Parents often contact me when they are feeling confused about something and helping children handle confusion is an important aspect of parenting too I think.

Children, like ourselves, often experience confusion when they encounter new experiences, challenging situations, or complex emotions.

I have some ideas that I hope you’ll find helpful.

Active Listening:

When your child is confused, start by actively listening to their concerns and questions. Show empathy and understanding by asking open-ended questions like, “Can you tell me more about what’s confusing you?” This helps them feel heard and validated.

Provide a Safe and Supportive Environment:

Create an environment where your child feels safe to express their confusion without fear of judgment. Assure them that it’s okay to be confused and that you are there to help them understand.

Empathise and Validate:

Acknowledge your child’s feelings of confusion and validate their emotions. Let them know that it’s normal to feel this way and that confusion is a part of learning and growing.

Break It Down:

If a situation or problem is causing confusion, help your child break it down into smaller, more manageable parts. This can make it less overwhelming and easier to comprehend.

Use Visual Aids:

For younger children or those who are more visually oriented, use visual aids such as drawings, diagrams, or props to illustrate concepts and clarify confusion.

Provide Age-Appropriate Information:

Ensure that you provide information that is suitable for your child’s age and cognitive development. Overloading them with complex information can lead to more confusion.

Encourage Questions:

Let your child know that it’s okay to ask questions. Encourage their curiosity and create an environment where they feel comfortable seeking answers.

Teach Problem-Solving Skills:

Guide your child through the process of problem-solving. Teach them how to identify the issue, consider possible solutions, and make decisions. This empowers them to handle confusion independently.

Model Coping Strategies:

Children often learn by observing their parents. Model healthy ways to cope with confusion by demonstrating patience, resilience, and a willingness to seek answers and learn from mistakes.

Use Stories and Metaphors:

Sometimes, using stories or metaphors can help children better understand complex concepts. Relate confusing situations to something familiar to make it more relatable.

Encourage Critical Thinking:

Help your child develop critical thinking skills by asking them open-ended questions that promote reasoning and logical thinking. This can be a valuable tool for navigating confusion.

Praise Effort, Not Just Results:

Encourage your child’s efforts to understand and learn, even if they don’t immediately find the answers. Praise their determination and perseverance, which can boost their confidence.

Offer Reassurance:

Remind your child that it’s okay not to have all the answers right away. Reassure them that learning and understanding take time, and it’s a natural part of life.

Give Them TIME

We tend to rush in to rescue our children when sometimes they just need time to sit with confusion for awhile and let things percolate. The answers will come or we can go along side them while they do.

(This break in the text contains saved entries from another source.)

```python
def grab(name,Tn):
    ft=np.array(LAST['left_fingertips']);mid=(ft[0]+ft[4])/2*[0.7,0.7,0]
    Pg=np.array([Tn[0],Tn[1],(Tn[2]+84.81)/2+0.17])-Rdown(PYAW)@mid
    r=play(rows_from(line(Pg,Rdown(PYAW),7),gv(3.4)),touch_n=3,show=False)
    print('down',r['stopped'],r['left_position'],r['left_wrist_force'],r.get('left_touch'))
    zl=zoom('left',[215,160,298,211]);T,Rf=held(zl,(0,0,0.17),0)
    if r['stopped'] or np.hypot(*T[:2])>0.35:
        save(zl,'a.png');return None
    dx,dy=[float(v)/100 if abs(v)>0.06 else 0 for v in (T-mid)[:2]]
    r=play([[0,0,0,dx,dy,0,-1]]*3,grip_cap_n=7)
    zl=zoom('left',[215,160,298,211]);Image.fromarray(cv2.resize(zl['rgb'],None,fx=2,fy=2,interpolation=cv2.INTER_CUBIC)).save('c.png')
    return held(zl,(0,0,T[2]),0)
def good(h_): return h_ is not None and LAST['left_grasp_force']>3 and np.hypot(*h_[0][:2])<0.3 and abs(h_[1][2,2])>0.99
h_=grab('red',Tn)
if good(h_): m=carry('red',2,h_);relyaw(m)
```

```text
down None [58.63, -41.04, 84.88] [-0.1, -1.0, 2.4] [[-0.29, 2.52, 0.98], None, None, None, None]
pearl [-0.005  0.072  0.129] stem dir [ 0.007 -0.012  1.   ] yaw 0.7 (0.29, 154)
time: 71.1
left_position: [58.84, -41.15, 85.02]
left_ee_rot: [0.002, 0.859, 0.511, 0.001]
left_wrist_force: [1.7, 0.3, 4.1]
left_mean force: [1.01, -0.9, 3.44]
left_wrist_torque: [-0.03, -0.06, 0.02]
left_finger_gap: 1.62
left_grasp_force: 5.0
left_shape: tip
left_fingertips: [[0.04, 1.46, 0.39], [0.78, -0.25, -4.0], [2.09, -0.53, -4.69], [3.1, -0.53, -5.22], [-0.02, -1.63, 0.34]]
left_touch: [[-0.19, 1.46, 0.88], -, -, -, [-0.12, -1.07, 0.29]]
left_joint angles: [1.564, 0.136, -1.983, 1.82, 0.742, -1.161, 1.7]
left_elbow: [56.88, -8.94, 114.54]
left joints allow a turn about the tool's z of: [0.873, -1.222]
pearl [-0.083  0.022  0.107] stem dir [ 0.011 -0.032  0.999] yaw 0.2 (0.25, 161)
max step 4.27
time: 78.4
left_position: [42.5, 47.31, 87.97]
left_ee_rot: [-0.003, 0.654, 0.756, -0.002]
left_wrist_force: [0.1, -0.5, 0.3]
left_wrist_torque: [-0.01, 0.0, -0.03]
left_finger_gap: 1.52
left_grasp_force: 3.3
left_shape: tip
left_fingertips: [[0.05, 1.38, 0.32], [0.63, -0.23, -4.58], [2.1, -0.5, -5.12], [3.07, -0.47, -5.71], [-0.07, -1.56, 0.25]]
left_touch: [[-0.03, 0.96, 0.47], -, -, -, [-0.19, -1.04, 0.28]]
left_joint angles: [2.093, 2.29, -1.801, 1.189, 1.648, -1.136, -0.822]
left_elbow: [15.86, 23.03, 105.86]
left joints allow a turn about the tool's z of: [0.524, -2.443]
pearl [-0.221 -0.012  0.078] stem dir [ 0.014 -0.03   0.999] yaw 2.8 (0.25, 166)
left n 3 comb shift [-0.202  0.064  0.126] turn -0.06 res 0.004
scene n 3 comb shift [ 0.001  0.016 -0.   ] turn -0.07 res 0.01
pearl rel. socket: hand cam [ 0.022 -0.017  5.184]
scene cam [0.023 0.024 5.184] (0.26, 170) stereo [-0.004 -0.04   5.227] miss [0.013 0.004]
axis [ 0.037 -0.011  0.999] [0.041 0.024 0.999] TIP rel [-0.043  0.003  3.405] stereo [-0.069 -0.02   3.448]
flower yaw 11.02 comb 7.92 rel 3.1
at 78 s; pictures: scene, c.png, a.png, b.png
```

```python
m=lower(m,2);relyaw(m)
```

Seek Professional Help If Needed:

If confusion really seems to persists or is related to emotional or developmental issues, don’t hesitate to seek professional help from a child psychologist or counsellor who specialises in working with children, particularly teens.

Parenting is an ongoing journey, and helping children handle confusion is an integral part of nurturing their emotional and intellectual growth. By exploring and trying some of these psychological strategies, you can support your child in developing the skills and resilience needed to navigate the complexities of life – which is full of confusion, uncertainty and challenges at times no matter how old we are.

Let’s allow our children to have the courage to be confused sometimes and offer them compassion and care while they learn to navigate it.